The ETF industry’s upstart-in-chief is back with another roll of the new-product dice — this time betting on a game-changing expansion of Wall Street’s zero-day options boom.

Matt Tuttle, who struck gold with leveraged meme-stock funds but fell flat with his Jim Cramer ETFs, has filed to create a line of new offerings that will trade fast-twitch derivatives on popular companies beloved by the retail-investing masses. Think Nvidia Corp., Tesla Inc., MicroStrategy Inc. and more.

The gamble? Publicly traded single-stock options aren’t available on a daily basis, meaning 0DTE bets can currently only occur on a Friday when weekly, monthly and quarterly contracts expire. Yet Tuttle says he is convinced it’s a matter of time before derivatives tied to individual companies shift to daily expiry.

“Whether that’s three months from now, six months from now, two years from now, I have no idea,” the Tuttle Capital Management CEO said. “My thinking is if I do believe that’s going to happen, I want to be first in line for it.”

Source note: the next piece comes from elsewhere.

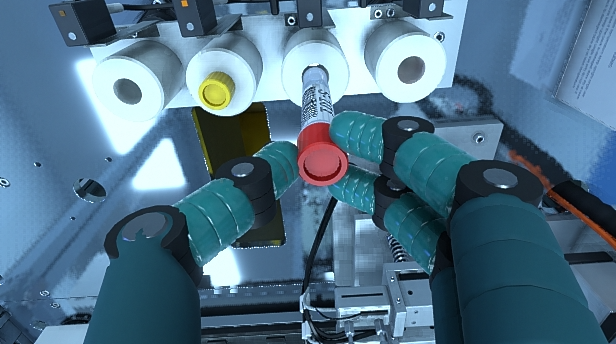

In the meantime, Tuttle has come up with a workaround for his new ETFs, which could launch in the first half of the year provided the Securities and Exchange Commission doesn’t object. They’ll trade so-called Flex options — customized contracts that allow users to set terms such as strike prices and expiration dates — and roll them on a daily basis. Such contracts can be listed on exchanges without approvals in advance, Tuttle said.